Инна налила в воду немного жидкого мыла из флакончика, который принесла на днях, потом подошла к двери и плотно закрыла ее. Я знал, что будет сейчас происходить. Когда меня вывели из медикаментозной комы, я начал худо-бедно сам себя обслуживать, промокать тело влажными салфетками, следить за гигиеной, умывать глаза, а когда сняли шину с зубов – то аккуратно чистить зубы пусть и без пасты и даже умудрился кое-как побриться, пока мне не затянули лицо повязкой. Но мне нравился ежедневный ритуал, который проводила Инна – обтирание мокрой губкой. Что особенно радовало: обтирание не только рук и ног. Обычно она занималась этим сразу, как приходила, и в палату мог зайти кто угодно – от мамы до Юрия Сергеевича на вечернем обходе, но я взглянул на часы – было 22.30.

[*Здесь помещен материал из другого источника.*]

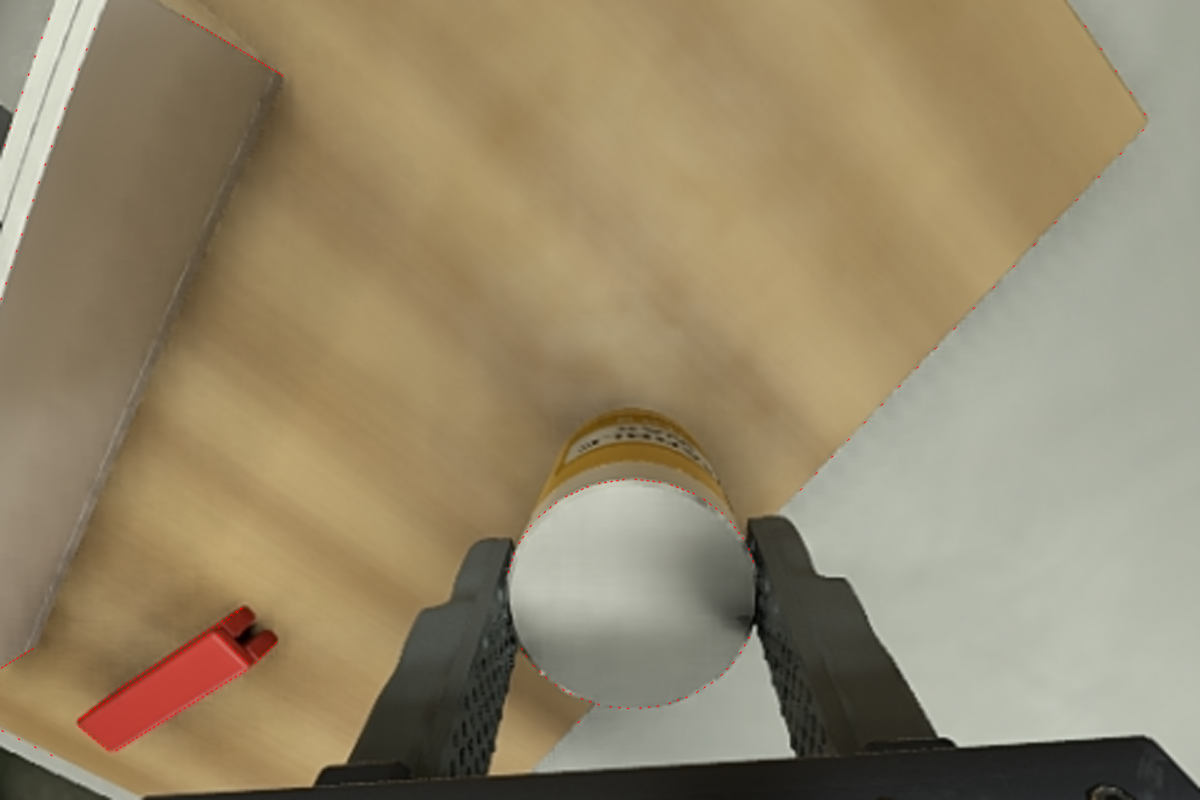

– А как ты смогла договориться так поздно прийти? – удивился я.
– Люба помогла, – Инна подмигнула. Наконец, мне стало понятно, почему Люба так спешила уйти из палаты. – На самом деле, я давно пришла, просто не показывалась докторам и медсестрам, сидела у Аллы.
Мне стало обидно от ее слов: «Давно пришла и не зашла ко мне». Но я не показал виду, в любом случае я был рад, что сейчас Инна была со мной. Вдруг она выключила свет, я удивился: раньше она так не делала.
– Чтобы не привлекать внимания, – пояснила Инна и во мраке медленно пошла ко мне. За окном не было фонарей, солнце уже село, а мои глаза еще не успели привыкнуть к темноте, поэтому я различал лишь ее светло-голубое платье и темный силуэт тела. В какой-то неуловимый миг платье скользнуло вниз, и Инна для меня исчезла на долю секунды, я лишь смотрел на голубую «лужицу» ткани на полу, постепенно скрывающуюся за приближающейся худенькой фигурой. Подойдя, Инна прикоснулась большим пальцем к моим губам, я рассматривал ее, все лучше различая детали: сначала мне показалось, что она полностью обнажена, но потом я заметил контрастные кружева на телесном белье. Я притянул ее для поцелуя, осторожного, нежного. Инна гладила мою шею, запускала руку в волосы, целовала губы, щеки, которые были в повязке, плечи. Она взяла мою левую руку и поцеловала ладонь, это действие произвело самый неожиданный эффект: разряд тока прошел сквозь тело, наполняя возбуждением каждый уголок, я застонал от удовольствия и закрыл глаза.
Я слышал, как Инна взяла мыльную губку, как стекала с нее вода, потом я почувствовал прохладу на твердом члене. Она мыла и одновременно ласкала меня сначала руками, потом, ополоснув мыло, прикоснулась губами. После чего мы занялись любовью. Я был максимально скован – загипсованная грудь и нога – поэтому Инна полностью взяла инициативу на себя, доводя ласками меня до исступления.
Мы заснули за полночь, крепко прижавшись друг к другу. Мне снилось, будто на меня направлены миллионы видеокамер, но я не замечаю ни одной. Мы бежим с Инной навстречу бескрайнему океану, светит Луна, у самой кромки воды я целую свою любимую. Вдруг она начинает что-то говорить мне, но я не могу разобрать слов, Инна кричит, пытается что-то сказать, все тщетно. Откуда-то издалека появляется отец Маши, он забирает Инну от меня, сажает в машину, она вырывается, я дерусь за нее, а он твердит: «Это шизофрения, у нее бывают приступы». Наконец, я разбираю слова Инны: «Даня, он лжет, спасайся! Найди меня».8 Все исчезает, появляется лицо Маши: «Это – твоя карма, так тебе и надо, предатель».